When Van Helsing and Dracula finally come face to face, it is as two archetypal adversaries who recognise that they are locked in an eternal struggle. ‘Denham’ awaits expectantly, sat behind a large executive desk, an interrogatory lamp blinding Van Helsing’s vision. In this new castle of gothic modernity, Dracula hides in a dazzling blaze of electric light, the white circle of the desk lamp the misplaced halo of a fallen angel. Christopher Lee gets to try on an East European accent, perhaps in an attempt at achieving the faithful adherence to Bram Stoker’s original conception of the character for which he was always lobbying. Thankfully, he soon reverts to the imperiously aloof and coldly authoritative tones which he had first displayed in Terence Fisher’s 1958 film. It always seemed a shame that Lee was subsequently denied all but the most simplistic dialogue and the occasional evil declamation, since the aristocratic hauteur of his delivery perfectly offset the hissing bestiality which he also conveyed so well. Here, his demonic nature by now taken as read, urbanity is cast aside and he gets to spit lines such as ‘my revenge has spread over centuries and has just begun’ with undeniable relish.

Hey! Leave Joanna alone

In the manner of a Bond villain, a role which Lee was to adopt two years later in The Man With the Golden Gun, Dracula eschews the opportunity to swiftly and efficiently dispose of his nemesis.
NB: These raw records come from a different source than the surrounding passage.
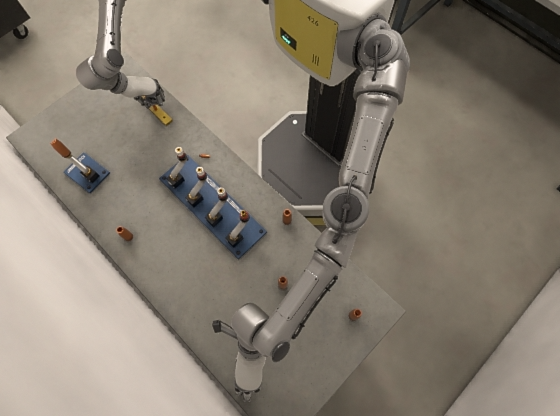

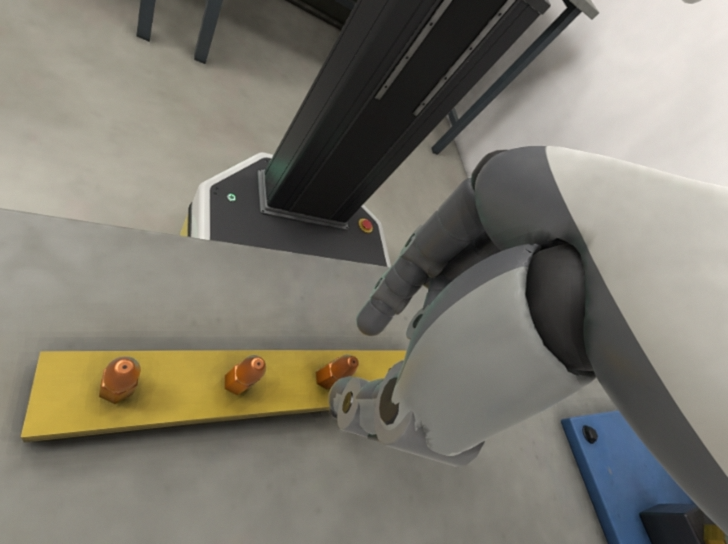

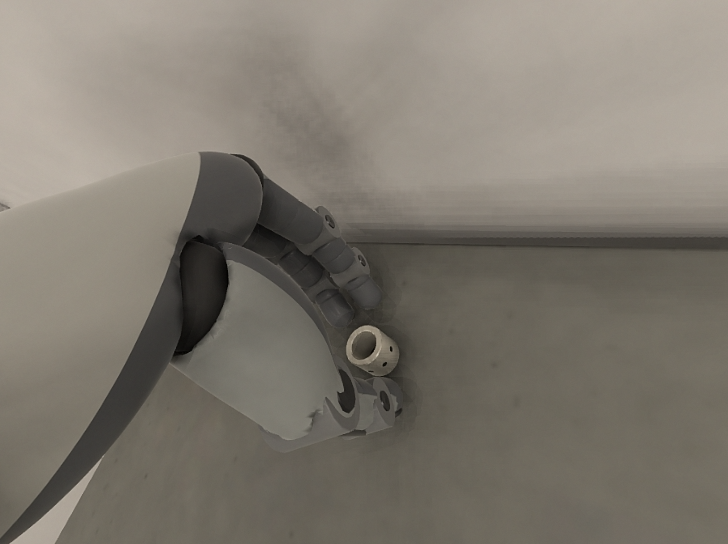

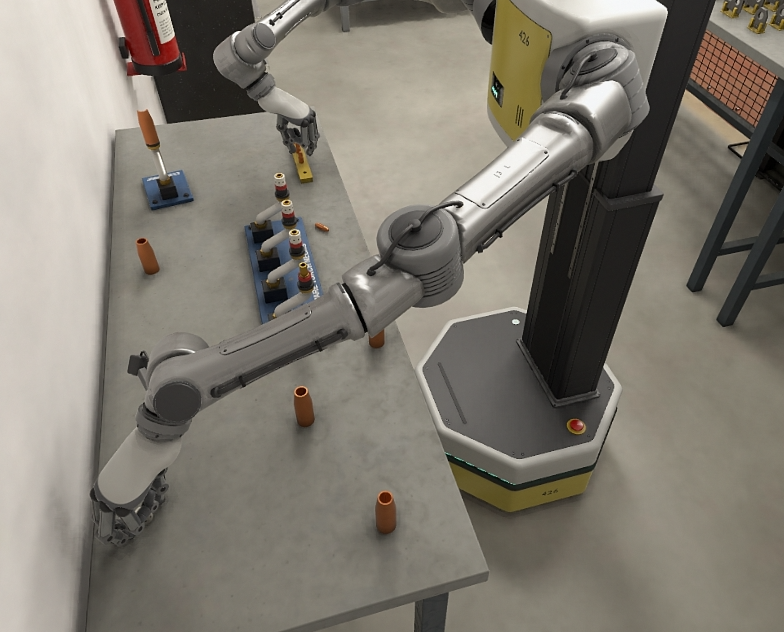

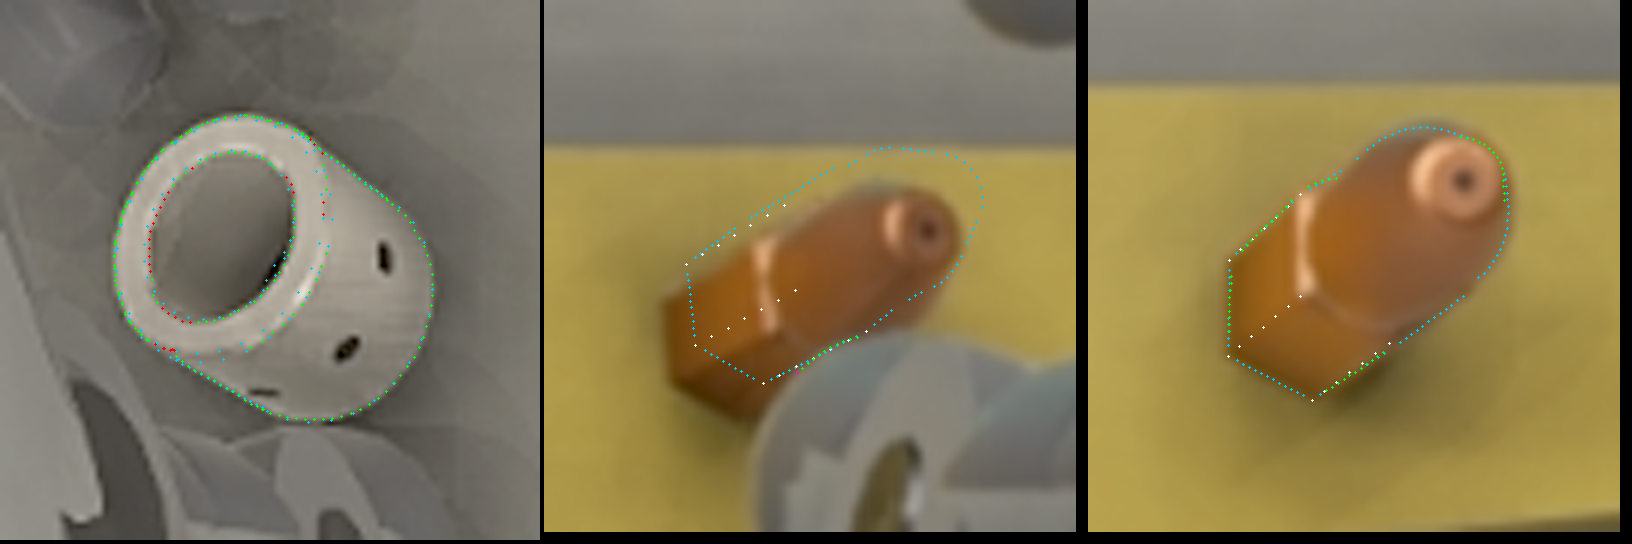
He needs him to witness his ultimate triumph in this battle between dark and light. As an embodiment of evil, or as the central figure in a successful series of movies if you want to be more prosaic, Dracula can never die. He has by this stage been through many a definitive death and perfunctory resurrection and on this occasion an explanation for his return is considered redundant. It can really just be taken for granted now. The headquarters of DD Denham is a forbiddingly spartan place, a 70s corporate wasteland which seems to actively repel the idle passerby, rather like Canary Wharf. Its eerily depopulated air of desolation is a preview of the world which Dracula aims to create. The lonely nightwatchman is like a guardian at the gates of an underworld which has gone overground, a ferry replaced by an express lift in this architecture of modernised myth. The building is a giant tombstone, a monumental mausoleum in which Dracula stokes the Armageddon which will represent his ultimate triumph and also serve to end his cursed existence.

The final Passion

Christopher Lee’s final bow takes the form of an inverted Passion, once more reflecting the Manichean nature of the struggle in which good and evil, darkness and light, need each other’s existence against which to define themselves. Van Helsing has earlier given a quick run through of the traditional methods of vampire despatch, a list into which the debilitating effects of hawthorn has been casually inserted, in the hope that we might not note its swift addition to the standard repertoire. Inevitably this comes into play, and the Count ends with his crown of thorns, Van Helsing driving a spike into his side like the soldier at the foot of the cross. The Count will rise once more, Don Houghton pushing generic hybridity to new heights of absurdity in the martial arts co-production The Legend of the Seven Golden Vampires. Peter Cushing will gamely reprise the role of Van Helsing, this time the original Victorian model, relocated to a nineteenth century China of dubious historicity. But the Count is not Christopher Lee, it is an absurd imposter and not the real Dracula at all. So as he once more frame-dissolves into a pile of quivering jelly and windblown ashes, this really is The End.